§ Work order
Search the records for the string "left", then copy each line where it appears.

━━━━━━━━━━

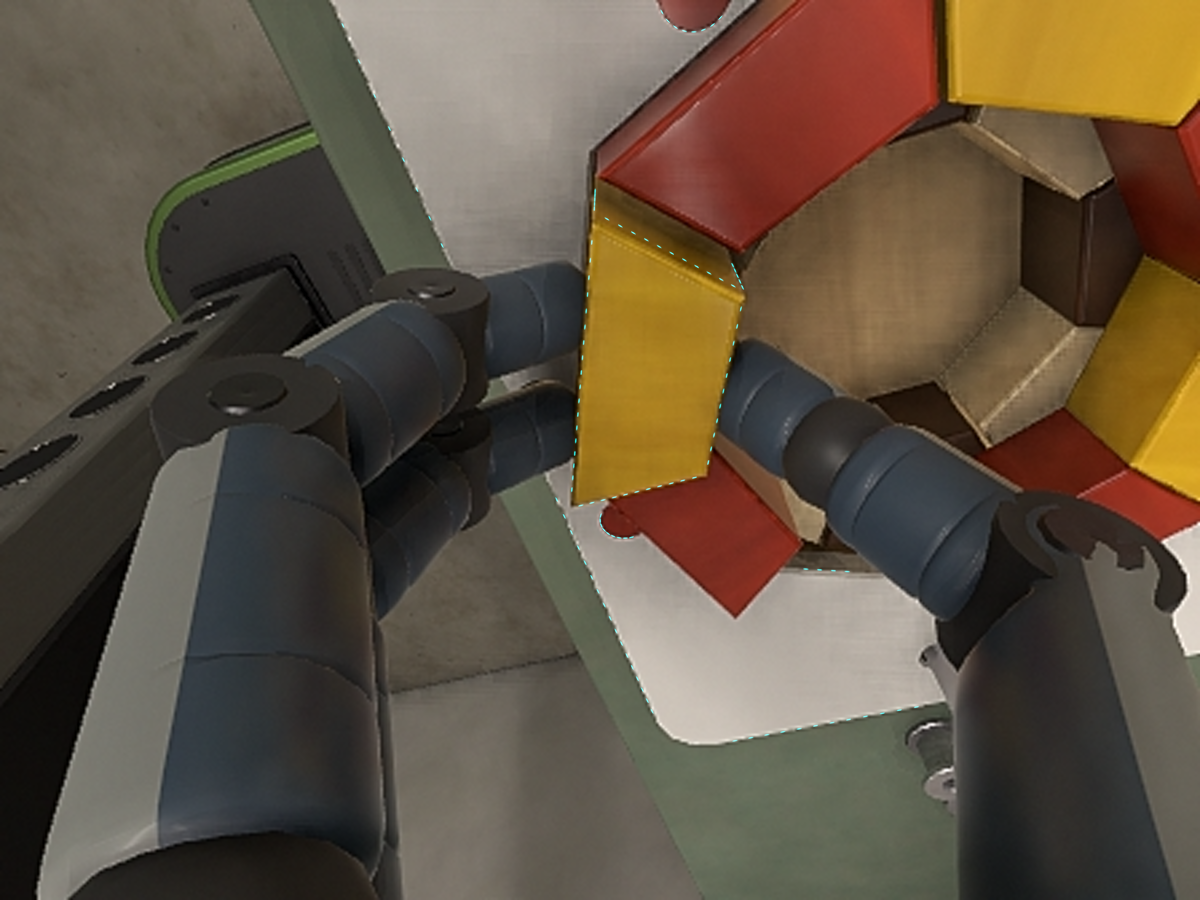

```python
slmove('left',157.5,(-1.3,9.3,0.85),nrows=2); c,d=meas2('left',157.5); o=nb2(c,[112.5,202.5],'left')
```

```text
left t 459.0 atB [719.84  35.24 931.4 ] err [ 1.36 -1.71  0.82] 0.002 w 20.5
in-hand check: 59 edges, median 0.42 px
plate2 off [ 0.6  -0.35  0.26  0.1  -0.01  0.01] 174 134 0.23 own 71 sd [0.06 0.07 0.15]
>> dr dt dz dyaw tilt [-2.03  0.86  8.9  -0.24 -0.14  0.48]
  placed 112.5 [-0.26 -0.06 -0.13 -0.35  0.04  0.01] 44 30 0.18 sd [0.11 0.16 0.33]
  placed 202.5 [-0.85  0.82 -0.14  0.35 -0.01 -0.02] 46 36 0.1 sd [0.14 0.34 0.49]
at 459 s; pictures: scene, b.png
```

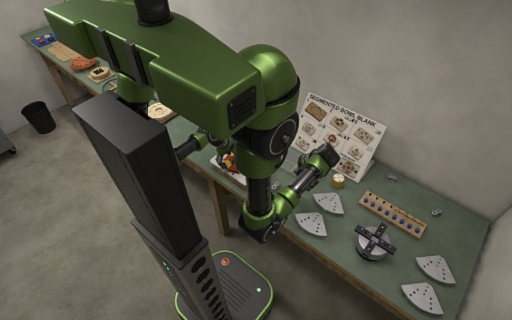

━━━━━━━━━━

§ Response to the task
slmove('left',157.5,(-1.3,9.3,0.85),nrows=2); c,d=meas2('left',157.5); o=nb2(c,[112.5,202.5],'left')
left t 459.0 atB [719.84  35.24 931.4 ] err [ 1.36 -1.71  0.82] 0.002 w 20.5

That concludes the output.